Nationwide, about 37,000 people a year get human cornea transplants to repair lost vision from a variety of injuries, infections and genetic conditions. About 90 percent of those transplants last at least three years.
But some people, like Canelli, repeatedly reject human cornea transplants. "My body rejected (human tissue transplants) four times. The last one lasted about a year," Canelli said.
While able to see from his right eye, his damaged left eye sees only blurred shapes of light and dark.
Worldwide, 55 people have received the new artificial cornea. Those numbers are likely to grow.
Holland predicts he will perform about 10 to 20 artificial cornea transplants a year. Next week, two cases are scheduled to be performed in Louisville. And more are planned at several other medical centers in coming weeks.
The AlphaCor device stands out, Holland said, because it is smaller and more flexible than previous replacement corneas. But most important, its outer ring is made of a spongy polymer that appears to be the first method to successfully bond with the eye by allowing corneal cells to grow into the edge of the device.
"The problem in the past has been that the area where the plastic meets the tissue can break down, which can lead to infection and loss of the eye," Holland said.
Jim McCollum, president of the U.S. office of Argus Biomedical, said less than 10 percent of people who need cornea transplants will be candidates for the artificial device. "This is designed for high-risk patients that, right now, have no other real alternatives," he said.
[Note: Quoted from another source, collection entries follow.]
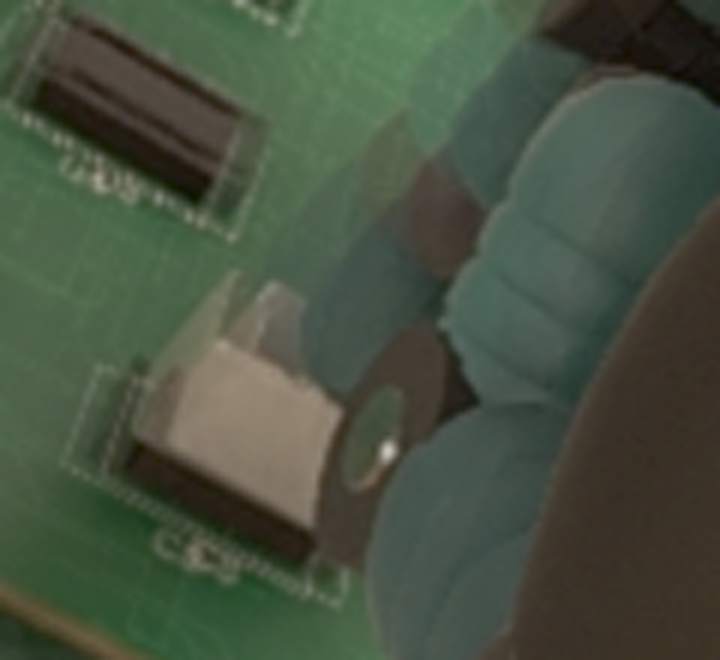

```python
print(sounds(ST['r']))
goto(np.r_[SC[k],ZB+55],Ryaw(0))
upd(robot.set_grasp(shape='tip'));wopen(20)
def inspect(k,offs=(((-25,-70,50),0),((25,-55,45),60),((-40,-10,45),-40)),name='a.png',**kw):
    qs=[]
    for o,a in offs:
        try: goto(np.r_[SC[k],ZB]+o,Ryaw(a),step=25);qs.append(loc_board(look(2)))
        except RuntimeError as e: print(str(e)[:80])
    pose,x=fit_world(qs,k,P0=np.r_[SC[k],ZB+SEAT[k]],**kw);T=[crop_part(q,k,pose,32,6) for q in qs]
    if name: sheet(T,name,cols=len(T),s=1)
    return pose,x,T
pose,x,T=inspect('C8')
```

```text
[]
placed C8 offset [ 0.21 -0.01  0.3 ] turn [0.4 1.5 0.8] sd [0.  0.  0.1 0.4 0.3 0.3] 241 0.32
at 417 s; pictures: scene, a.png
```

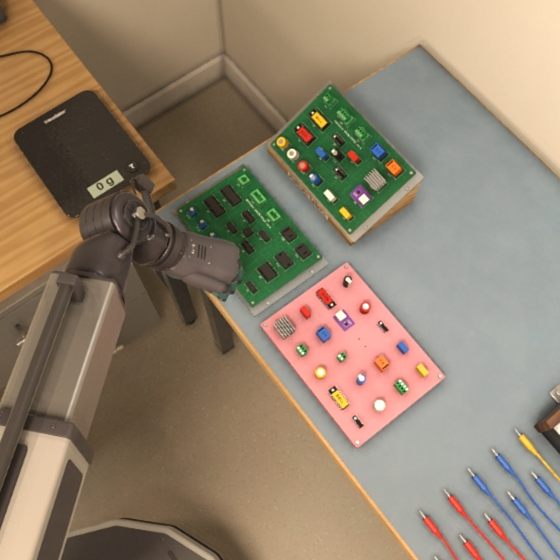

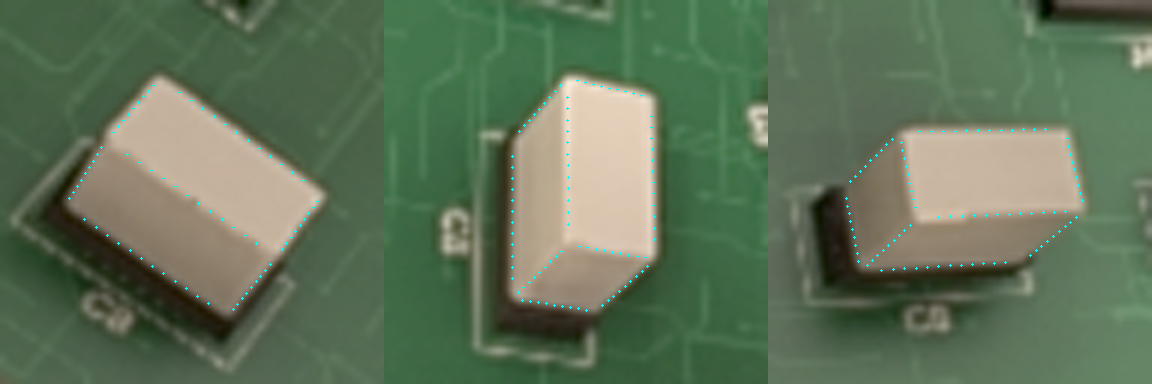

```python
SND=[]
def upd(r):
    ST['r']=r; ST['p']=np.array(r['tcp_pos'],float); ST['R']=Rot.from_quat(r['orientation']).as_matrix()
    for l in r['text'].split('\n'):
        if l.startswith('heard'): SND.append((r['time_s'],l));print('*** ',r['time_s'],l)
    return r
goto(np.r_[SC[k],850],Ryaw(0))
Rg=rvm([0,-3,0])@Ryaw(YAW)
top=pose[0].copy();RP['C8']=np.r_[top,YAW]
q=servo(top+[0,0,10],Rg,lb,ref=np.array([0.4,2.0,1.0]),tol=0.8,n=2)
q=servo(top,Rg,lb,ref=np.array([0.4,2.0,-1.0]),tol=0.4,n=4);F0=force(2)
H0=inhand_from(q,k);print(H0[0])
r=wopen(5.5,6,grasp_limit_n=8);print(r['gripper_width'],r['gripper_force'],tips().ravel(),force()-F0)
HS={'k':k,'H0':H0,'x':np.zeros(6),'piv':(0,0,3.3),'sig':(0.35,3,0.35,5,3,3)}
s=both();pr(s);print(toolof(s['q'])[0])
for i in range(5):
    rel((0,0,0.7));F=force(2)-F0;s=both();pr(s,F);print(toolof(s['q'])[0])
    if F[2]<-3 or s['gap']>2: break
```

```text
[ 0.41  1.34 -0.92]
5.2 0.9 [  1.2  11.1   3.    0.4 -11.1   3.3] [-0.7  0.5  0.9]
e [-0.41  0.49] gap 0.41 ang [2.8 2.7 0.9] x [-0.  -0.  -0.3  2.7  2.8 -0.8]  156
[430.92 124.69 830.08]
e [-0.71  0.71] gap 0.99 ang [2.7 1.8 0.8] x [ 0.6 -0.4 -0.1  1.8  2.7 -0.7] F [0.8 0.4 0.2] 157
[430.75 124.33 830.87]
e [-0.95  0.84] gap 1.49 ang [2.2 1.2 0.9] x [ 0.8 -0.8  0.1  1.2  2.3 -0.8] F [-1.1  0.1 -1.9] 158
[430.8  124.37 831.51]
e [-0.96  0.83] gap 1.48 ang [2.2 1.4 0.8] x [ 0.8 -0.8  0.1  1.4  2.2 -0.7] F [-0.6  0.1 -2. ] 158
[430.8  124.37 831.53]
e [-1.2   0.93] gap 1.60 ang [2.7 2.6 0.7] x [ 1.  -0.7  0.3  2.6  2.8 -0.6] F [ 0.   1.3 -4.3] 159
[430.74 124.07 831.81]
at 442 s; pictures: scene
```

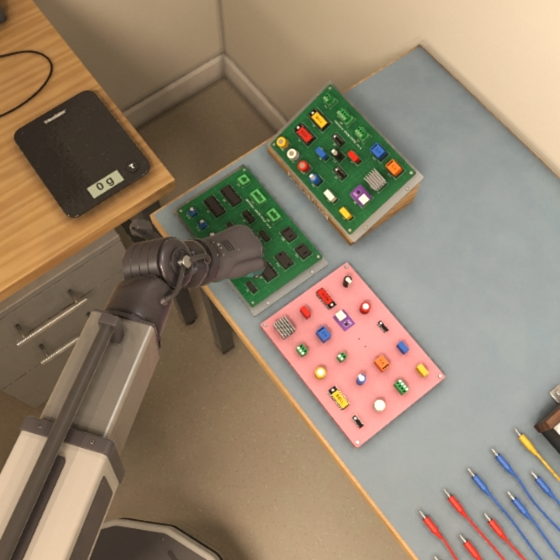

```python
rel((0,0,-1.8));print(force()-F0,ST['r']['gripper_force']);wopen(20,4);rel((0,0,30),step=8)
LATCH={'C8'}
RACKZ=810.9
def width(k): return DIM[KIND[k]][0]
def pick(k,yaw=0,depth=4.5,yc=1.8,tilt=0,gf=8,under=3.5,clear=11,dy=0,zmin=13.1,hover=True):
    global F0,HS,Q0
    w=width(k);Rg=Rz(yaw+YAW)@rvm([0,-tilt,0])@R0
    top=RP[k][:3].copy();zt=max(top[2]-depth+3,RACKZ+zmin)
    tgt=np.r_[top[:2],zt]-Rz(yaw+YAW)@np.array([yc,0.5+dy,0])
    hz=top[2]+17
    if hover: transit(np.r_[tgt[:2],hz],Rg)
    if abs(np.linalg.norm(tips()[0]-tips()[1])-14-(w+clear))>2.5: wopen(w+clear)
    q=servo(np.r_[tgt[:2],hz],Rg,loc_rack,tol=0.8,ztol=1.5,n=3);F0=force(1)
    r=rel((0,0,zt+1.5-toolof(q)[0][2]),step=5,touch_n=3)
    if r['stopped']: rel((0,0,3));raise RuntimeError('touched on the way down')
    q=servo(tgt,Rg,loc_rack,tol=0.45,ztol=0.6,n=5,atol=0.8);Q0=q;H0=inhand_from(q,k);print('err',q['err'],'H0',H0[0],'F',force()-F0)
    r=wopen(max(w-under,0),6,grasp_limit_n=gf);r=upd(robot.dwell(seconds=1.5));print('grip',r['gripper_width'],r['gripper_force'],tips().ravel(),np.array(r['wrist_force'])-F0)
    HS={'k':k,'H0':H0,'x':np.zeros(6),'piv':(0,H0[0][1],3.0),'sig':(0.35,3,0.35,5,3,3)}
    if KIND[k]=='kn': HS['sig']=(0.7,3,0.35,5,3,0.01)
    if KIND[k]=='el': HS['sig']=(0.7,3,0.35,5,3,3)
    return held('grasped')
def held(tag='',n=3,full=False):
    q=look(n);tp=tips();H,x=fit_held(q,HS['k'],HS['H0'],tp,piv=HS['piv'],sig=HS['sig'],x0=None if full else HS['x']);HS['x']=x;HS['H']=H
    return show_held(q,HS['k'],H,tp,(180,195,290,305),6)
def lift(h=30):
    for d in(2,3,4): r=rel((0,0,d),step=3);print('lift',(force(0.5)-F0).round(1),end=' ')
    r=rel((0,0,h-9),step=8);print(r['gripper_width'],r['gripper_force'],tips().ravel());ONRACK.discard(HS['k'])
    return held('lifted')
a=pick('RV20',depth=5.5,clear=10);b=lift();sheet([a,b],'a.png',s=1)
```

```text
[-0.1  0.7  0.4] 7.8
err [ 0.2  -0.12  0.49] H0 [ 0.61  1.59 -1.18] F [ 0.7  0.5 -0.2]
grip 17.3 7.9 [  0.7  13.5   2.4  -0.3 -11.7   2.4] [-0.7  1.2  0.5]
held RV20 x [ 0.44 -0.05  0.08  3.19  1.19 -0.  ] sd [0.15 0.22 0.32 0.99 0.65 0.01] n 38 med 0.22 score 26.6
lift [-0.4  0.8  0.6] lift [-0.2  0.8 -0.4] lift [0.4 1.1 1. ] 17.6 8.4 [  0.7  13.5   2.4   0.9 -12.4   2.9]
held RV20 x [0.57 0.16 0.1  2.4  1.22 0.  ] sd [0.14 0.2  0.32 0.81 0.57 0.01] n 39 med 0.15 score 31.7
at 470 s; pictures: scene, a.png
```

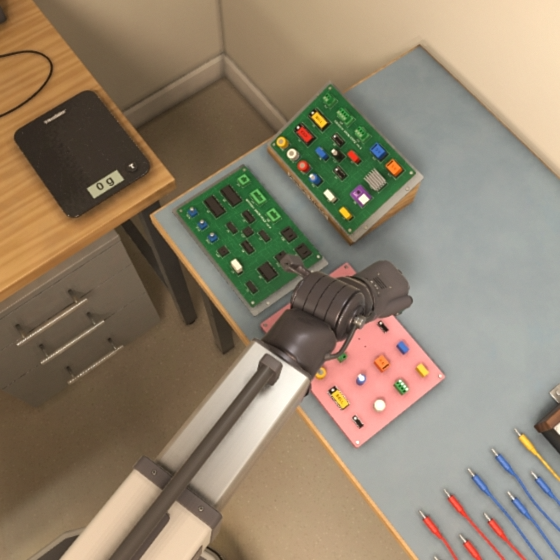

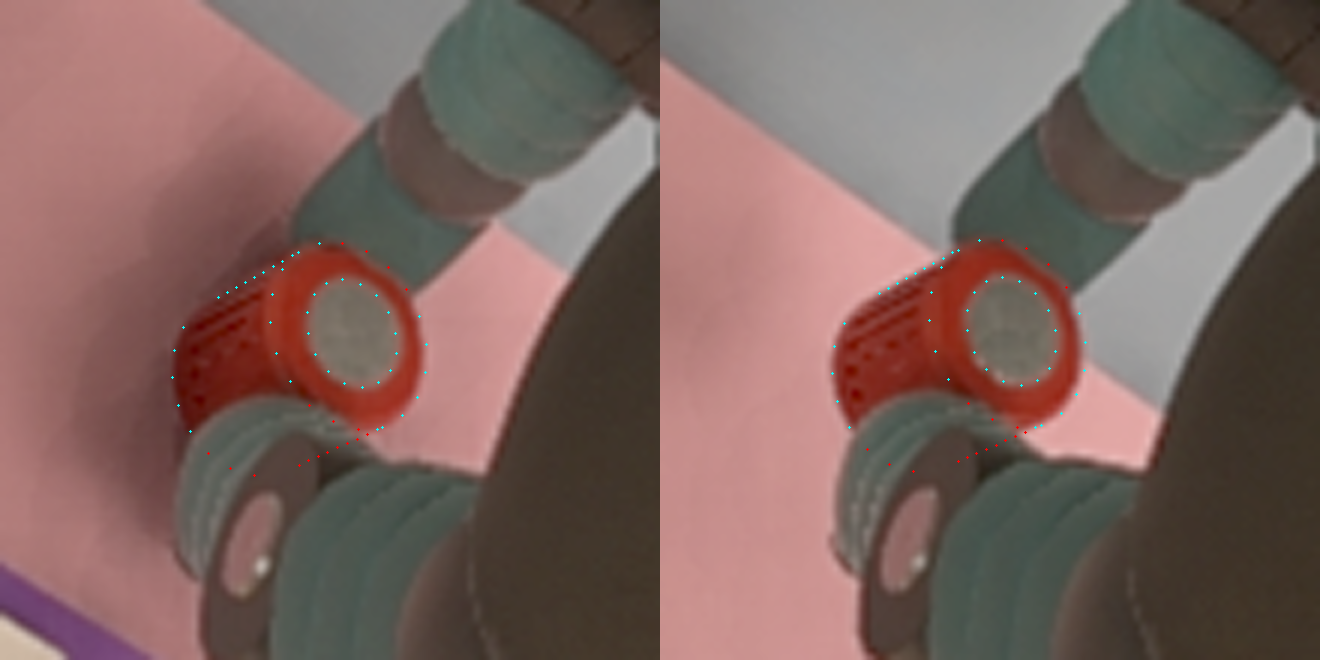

No one is exactly sure how long the artificial corneas can last. Early studies show that more than 80 percent are functioning a year after implantation.
At $7,000 each, the AlphaCor cornea is not likely to replace corneas from human cadavers, which cost about $1,800 to collect, test and process, Holland said.
For Canelli, his biggest problem with the artificial cornea is remaining patient. It takes about three months for the cells to grow into the device. During that time the device is covered by the previously damaged cornea, which means patients have to wait to see again.